Están disponibles un gran número de nucleósidos, con grupos funcionales, y pueden usarse en la síntesis de polinucleótidos. Mediante la síntesis de las marcas de los ácidos nucleicos sujeto de la invención, se pueden definir los sitios específicos en los que los fluoróforos están presentes. Se pueden emplear sintetizadores disponibles comercialmente de acuerdo con los medios convencionales, de forma que se puede conseguir cualquier secuencia, con el par de fluoróforos con el espaciamiento apropiado. Cuando se usan diferentes cebadores en una PCR, cada uno de los cebadores puede marcarse de acuerdo con el sujeto de la invención, de forma que se puede detectar fácilmente la presencia de la secuencia diana complementaria a cada uno de los diferentes cebadores. Otras aplicaciones en las que pueden usarse incluyen la identificación de isoenzimas, usando anticuerpos específicos; la identificación de lectinas, usando diferentes polisacáridos y similares.
Las marcas fluorescentes de la invención también pueden usarse en métodos que incluyen la separación de los componentes de ácido nucleico en una mezcla de componentes múltiples, en la que cada uno de los componentes de interés diferentes están marcados con marcas diferentes, comprendiendo cada marca, un par donador-aceptor fluorescente unido covalentemente a diferentes átomos de una cadena de oligonucleótido con una transferencia energética del donador al aceptor eficaz; cada una de las marcas es una especie molecular única y cada una absorbe a sustancialmente la misma longitud de onda y emite a una longitud de onda diferente y cada una de las marcas diferentes tiene sustancialmente la misma movilidad en dicha separación como resultado de variar el espaciamiento del par donador-aceptor a lo largo de la cadena de dicho oligonucleótido. El método comprende unir marcas diferentes a componentes diferentes de dicha mezcla de componentes múltiples, separar dichos componentes en fracciones individuales y detectar cada uno de dichos componentes marcados mediante irradiación a la longitud de onda de absorción de dichos donadores y detectar la fluorescencia de cada una de dichas marcas.

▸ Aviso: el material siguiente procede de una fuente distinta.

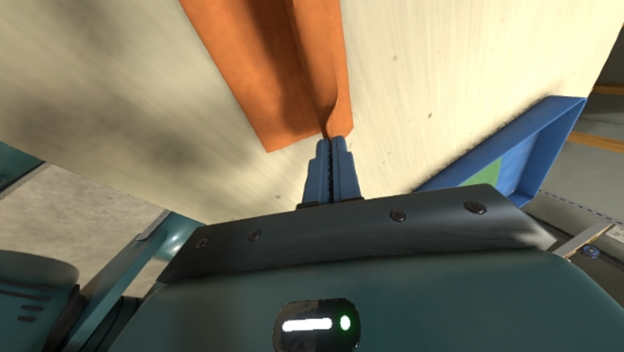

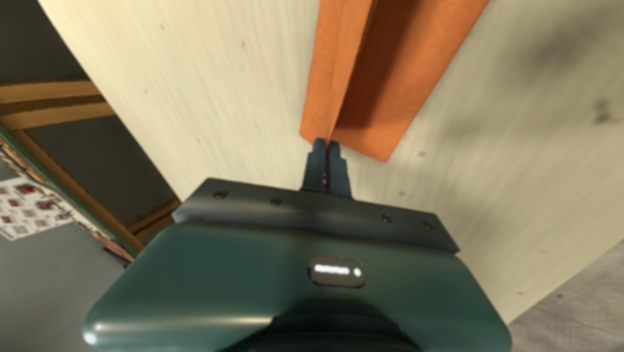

Como se indicó anteriormente, las marcas sujeto de la invención tienen un uso particular en la secuenciación. Por ejemplo, se pueden preparar cebadores universales, pudiendo ser el cebador uno cualquiera de los cebadores universales, habiendo sido modificado mediante unión de los dos fluoróforos al cebador. De este modo, están disponibles diversos cebadores comerciales, tales como cebadores de pUC/m13, \lambdagt10, \lambdagt11 y similares. Véase Sambrook y col., Molecular Cloning: A Laboratory Manual, 2ª edición, CSHL, 1989, sección 13. Las secuencias de ADN se clonan en un vector apropiado que tiene una secuencia cebadora unida a la secuencia a ser secuenciada. Se emplean diferentes 2',3'-ddNTP, de forma que la terminación sucede en sitios diferentes, dependiendo del ddNTP en particular que está presente en la extensión de la cadena. Mediante el empleo de los cebadores en cuestión, cada ddNTP estará asociado con una marca en particular. Después de la extensión con el fragmento Klenow, seguidamente, los fragmentos resultantes pueden separarse en un carril único de electroforesis o en un capilar único de electroforesis, detectándose el nucleótido de terminación en virtud de la fluorescencia de la marca.

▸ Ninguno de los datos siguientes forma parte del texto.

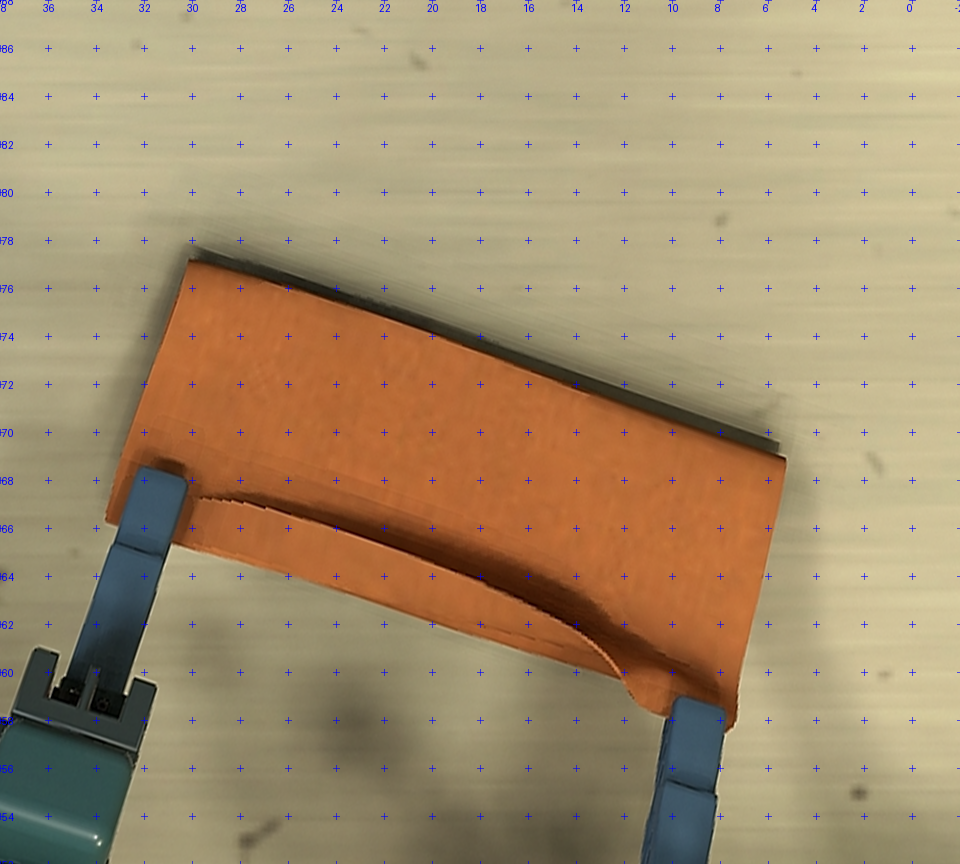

También se pueden usar las marcas sujeto de la invención con complejos inmunitarios, pudiéndose marcar los ligandos o receptores, por ejemplo, anticuerpos, para detectar los diferentes complejos o miembros de los complejos. Como los ligandos pueden tener la misma aptitud migratoria en el método de separación, para determinar la presencia de uno o más de tales ligandos, los diferentes anticuerpos pueden marcarse con diferentes marcas fluorescentes a diferentes longitudes de onda, de forma que son detectables, incluso cuando hay solapamiento de las composiciones en la separación.

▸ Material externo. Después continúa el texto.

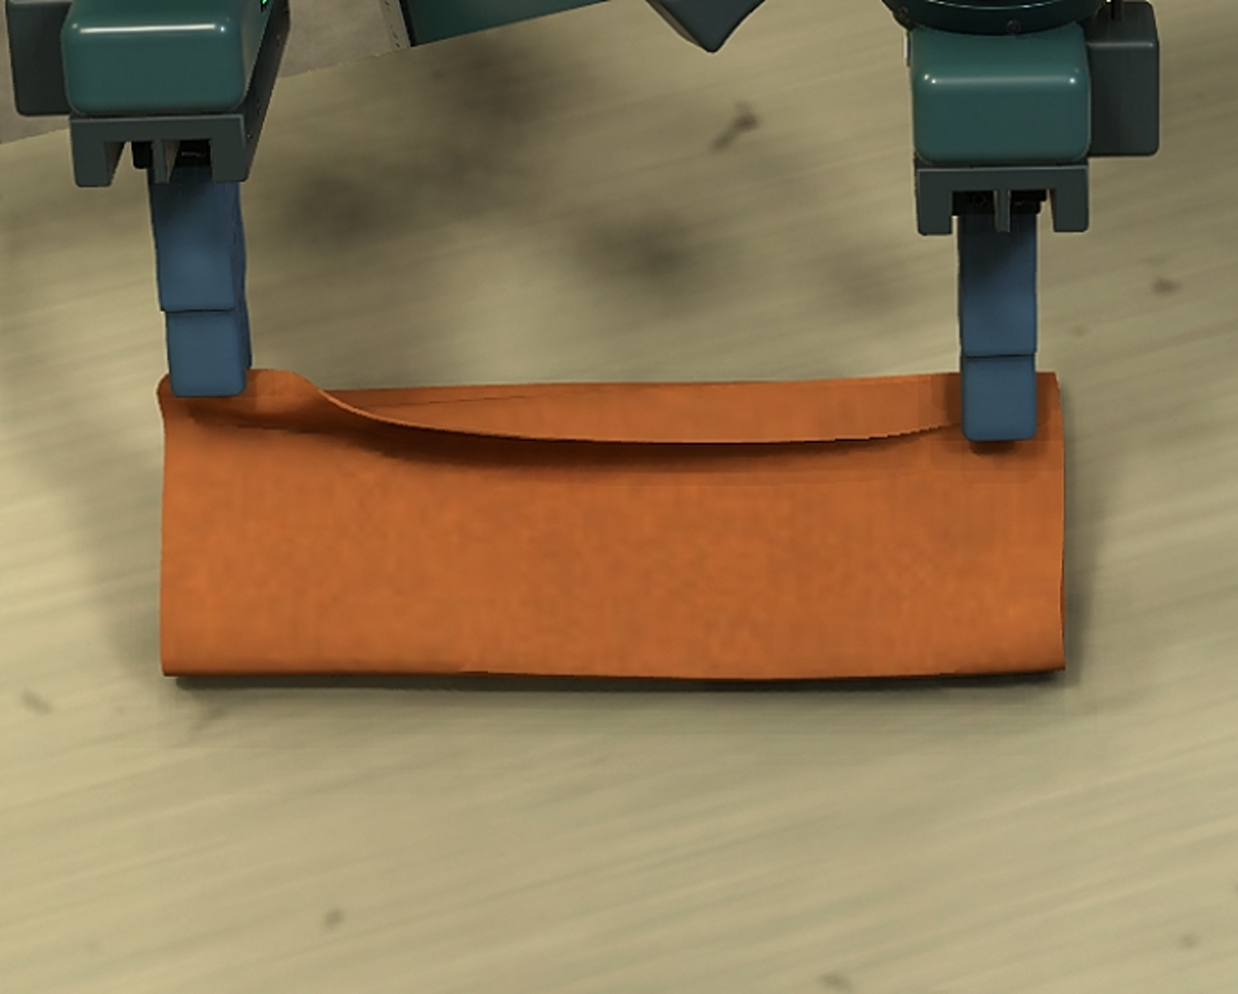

Se proporcionan kits que tienen combinaciones de marcas, normalmente, al menos, 2. Cada una de las marcas tendrá el par aceptor-donador, normalmente de estructuras comparables, estando las marcas separadas a lo largo de la estructura para proporcionar una movilidad comparable en el método de separación a usar. Cada una de las marcas de un grupo a usar juntas, absorberán a, aproximadamente, la misma longitud de onda y emitirán a longitudes de onda diferentes. Cada una de las marcas de un grupo tendrá, aproximadamente, el mismo efecto sobre la movilidad en el método de separación, como resultado de la variación en la localización de los diferentes fluoróforos a lo largo de la estructura.
Los kits tendrán, generalmente, hasta, aproximadamente, 6 marcas diferentes, normalmente, hasta, aproximadamente, 4 marcas diferentes que son coincidentes, pero pueden tener 2 o más conjuntos de marcas coincidentes, teniendo de 2 a 6 marcas diferentes.
De un interés particular son las marcas que comprenden una estructura de ácido nucleico, teniendo las marcas, generalmente, al menos, aproximadamente, 10 nucleótidos y no más de, aproximadamente, 50 nucleótidos, normalmente, no más de, aproximadamente, 30 nucleótidos. Las marcas pueden estar presentes en los nucleótidos que hibridan con la secuencia complementaria o pueden estar separadas de esos nucleótidos. Normalmente, los fluoróforos estarán unidos al nucleótido a través de un engarce conveniente de, aproximadamente, 2 a 20, normalmente, 4 a 16 átomos en la cadena. La cadena puede tener una pluralidad de funciones, particularmente nonoxocarbonilo, más particularmente éster y amida, amino, oxi- y similares. La cadena puede ser alifática, alicíclica, aromática, heterocíclica o combinaciones de las mismas, comprendiendo en la cadena, normalmente, carbono, nitrógeno, oxígeno, azufre o similares.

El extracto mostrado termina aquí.